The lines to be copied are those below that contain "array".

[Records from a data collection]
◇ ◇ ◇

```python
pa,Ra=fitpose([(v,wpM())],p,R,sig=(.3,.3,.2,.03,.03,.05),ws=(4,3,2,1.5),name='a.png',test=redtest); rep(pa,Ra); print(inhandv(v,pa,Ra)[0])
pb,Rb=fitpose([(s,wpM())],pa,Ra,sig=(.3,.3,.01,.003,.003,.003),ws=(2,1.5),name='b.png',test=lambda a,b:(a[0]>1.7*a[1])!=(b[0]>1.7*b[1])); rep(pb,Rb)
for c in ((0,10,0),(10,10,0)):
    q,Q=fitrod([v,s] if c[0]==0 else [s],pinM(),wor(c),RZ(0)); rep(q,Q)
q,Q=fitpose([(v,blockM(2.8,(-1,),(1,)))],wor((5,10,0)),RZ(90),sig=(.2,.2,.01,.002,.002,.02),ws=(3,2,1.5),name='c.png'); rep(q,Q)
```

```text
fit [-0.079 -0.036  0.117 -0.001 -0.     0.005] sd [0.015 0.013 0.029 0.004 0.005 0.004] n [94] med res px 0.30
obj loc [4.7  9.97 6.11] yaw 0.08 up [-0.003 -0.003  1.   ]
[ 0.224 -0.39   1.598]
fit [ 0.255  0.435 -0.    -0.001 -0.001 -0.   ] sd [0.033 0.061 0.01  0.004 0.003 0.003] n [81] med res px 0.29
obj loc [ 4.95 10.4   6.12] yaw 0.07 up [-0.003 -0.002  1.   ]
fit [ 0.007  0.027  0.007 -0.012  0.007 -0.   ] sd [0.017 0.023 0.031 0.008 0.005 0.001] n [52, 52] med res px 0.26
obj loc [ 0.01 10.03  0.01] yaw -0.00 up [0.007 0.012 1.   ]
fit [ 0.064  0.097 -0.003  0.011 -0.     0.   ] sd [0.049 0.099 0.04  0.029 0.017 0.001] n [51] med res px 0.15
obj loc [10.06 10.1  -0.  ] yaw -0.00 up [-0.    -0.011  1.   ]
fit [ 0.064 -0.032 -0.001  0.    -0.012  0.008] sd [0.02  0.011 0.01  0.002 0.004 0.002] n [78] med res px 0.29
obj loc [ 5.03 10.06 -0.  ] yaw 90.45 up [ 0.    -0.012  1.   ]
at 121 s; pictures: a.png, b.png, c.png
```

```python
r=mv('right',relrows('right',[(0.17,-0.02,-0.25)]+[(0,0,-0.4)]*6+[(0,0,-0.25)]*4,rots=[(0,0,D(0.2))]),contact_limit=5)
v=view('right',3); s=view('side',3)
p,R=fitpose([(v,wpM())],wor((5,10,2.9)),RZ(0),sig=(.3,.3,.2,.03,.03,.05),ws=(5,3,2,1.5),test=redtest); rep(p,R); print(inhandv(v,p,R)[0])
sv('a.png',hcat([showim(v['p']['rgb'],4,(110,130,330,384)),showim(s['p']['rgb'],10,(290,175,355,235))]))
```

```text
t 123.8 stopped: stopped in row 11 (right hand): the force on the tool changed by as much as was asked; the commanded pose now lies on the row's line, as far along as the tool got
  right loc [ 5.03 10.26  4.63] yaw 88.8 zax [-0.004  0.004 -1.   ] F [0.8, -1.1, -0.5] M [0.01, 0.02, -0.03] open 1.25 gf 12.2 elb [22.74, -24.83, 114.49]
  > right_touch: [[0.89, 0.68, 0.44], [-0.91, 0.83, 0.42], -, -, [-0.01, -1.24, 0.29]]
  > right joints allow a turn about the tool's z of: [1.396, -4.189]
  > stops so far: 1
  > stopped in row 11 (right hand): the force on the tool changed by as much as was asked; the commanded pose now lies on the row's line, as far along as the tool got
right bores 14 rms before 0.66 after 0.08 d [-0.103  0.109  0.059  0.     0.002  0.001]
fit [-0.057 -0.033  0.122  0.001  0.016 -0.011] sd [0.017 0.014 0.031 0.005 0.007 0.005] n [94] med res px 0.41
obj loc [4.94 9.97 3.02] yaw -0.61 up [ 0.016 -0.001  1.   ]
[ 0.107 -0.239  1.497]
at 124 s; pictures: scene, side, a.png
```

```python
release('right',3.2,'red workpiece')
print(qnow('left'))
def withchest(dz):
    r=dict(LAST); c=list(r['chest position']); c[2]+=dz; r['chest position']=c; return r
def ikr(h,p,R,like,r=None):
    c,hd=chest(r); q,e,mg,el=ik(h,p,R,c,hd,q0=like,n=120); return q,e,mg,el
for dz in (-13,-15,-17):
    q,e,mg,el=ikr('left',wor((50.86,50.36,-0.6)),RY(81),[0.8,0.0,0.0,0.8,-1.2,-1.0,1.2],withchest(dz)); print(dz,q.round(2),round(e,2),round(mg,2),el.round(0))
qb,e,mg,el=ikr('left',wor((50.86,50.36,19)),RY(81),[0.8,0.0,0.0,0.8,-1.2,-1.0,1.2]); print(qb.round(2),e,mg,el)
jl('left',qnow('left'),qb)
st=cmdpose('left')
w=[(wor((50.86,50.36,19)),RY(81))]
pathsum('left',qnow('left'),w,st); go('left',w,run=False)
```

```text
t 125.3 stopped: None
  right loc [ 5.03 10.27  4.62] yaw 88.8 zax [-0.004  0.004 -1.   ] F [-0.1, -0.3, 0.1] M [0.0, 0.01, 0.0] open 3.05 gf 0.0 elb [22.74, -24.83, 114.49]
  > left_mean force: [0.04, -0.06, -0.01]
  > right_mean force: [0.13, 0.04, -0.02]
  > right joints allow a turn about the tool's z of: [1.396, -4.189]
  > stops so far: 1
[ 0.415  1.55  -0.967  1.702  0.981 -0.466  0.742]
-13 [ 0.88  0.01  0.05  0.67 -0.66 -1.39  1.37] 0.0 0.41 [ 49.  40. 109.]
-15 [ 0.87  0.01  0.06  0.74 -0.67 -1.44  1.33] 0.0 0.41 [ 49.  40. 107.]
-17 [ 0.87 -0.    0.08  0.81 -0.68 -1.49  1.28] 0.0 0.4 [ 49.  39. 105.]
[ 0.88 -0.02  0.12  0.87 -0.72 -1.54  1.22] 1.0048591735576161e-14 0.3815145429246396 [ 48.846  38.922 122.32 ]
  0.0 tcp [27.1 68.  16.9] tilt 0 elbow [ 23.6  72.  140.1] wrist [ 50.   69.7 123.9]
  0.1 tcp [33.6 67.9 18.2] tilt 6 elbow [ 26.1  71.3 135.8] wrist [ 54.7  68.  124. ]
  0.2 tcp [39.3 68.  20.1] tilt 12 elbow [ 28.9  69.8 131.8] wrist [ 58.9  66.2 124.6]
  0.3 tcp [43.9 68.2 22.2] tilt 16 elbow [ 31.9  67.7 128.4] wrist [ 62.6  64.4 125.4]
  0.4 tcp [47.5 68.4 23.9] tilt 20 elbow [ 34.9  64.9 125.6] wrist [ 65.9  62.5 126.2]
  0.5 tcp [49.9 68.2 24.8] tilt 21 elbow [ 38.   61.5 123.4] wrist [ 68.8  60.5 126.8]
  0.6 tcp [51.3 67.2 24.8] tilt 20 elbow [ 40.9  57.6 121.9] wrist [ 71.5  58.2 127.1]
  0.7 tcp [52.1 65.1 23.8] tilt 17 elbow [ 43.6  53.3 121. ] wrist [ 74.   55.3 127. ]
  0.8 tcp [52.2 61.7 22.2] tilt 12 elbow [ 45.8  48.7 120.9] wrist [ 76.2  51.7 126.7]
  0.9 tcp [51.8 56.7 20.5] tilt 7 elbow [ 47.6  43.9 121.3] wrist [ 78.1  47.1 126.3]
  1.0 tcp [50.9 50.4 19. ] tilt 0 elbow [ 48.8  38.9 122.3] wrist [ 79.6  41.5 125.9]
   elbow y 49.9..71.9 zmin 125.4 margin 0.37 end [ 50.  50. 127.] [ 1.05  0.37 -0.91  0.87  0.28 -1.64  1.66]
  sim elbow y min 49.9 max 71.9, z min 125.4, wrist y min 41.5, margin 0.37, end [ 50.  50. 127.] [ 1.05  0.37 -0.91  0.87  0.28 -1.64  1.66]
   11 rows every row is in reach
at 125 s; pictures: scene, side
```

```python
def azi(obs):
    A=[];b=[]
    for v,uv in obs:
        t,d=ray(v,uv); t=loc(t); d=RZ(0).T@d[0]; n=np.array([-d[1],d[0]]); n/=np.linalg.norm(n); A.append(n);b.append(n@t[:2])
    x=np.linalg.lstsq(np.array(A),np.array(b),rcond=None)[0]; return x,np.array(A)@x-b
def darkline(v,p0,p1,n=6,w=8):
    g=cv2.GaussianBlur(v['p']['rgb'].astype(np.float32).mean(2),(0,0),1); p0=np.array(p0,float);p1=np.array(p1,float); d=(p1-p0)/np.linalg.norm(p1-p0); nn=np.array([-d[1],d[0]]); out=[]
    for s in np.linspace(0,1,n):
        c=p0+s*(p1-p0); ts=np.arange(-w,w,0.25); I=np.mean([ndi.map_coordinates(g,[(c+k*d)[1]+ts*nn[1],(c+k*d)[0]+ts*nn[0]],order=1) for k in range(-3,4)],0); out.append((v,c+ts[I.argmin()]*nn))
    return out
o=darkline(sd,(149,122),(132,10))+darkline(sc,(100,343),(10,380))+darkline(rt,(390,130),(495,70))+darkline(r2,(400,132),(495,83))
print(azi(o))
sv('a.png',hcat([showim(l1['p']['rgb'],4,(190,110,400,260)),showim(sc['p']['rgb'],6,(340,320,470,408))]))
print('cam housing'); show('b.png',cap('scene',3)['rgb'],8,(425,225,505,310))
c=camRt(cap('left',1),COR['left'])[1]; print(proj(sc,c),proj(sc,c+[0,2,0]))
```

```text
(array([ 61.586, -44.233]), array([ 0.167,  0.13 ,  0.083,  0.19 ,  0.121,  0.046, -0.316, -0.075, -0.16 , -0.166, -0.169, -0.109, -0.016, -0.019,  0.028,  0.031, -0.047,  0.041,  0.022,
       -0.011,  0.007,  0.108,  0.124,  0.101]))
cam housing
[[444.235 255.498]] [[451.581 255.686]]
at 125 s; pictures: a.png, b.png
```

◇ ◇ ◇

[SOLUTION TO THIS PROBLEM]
        t,d=ray(v,uv); t=loc(t); d=RZ(0).T@d[0]; n=np.array([-d[1],d[0]]); n/=np.linalg.norm(n); A.append(n);b.append(n@t[:2])
    x=np.linalg.lstsq(np.array(A),np.array(b),rcond=None)[0]; return x,np.array(A)@x-b
    g=cv2.GaussianBlur(v['p']['rgb'].astype(np.float32).mean(2),(0,0),1); p0=np.array(p0,float);p1=np.array(p1,float); d=(p1-p0)/np.linalg.norm(p1-p0); nn=np.array([-d[1],d[0]]); out=[]
(array([ 61.586, -44.233]), array([ 0.167,  0.13 ,  0.083,  0.19 ,  0.121,  0.046, -0.316, -0.075, -0.16 , -0.166, -0.169, -0.109, -0.016, -0.019,  0.028,  0.031, -0.047,  0.041,  0.022,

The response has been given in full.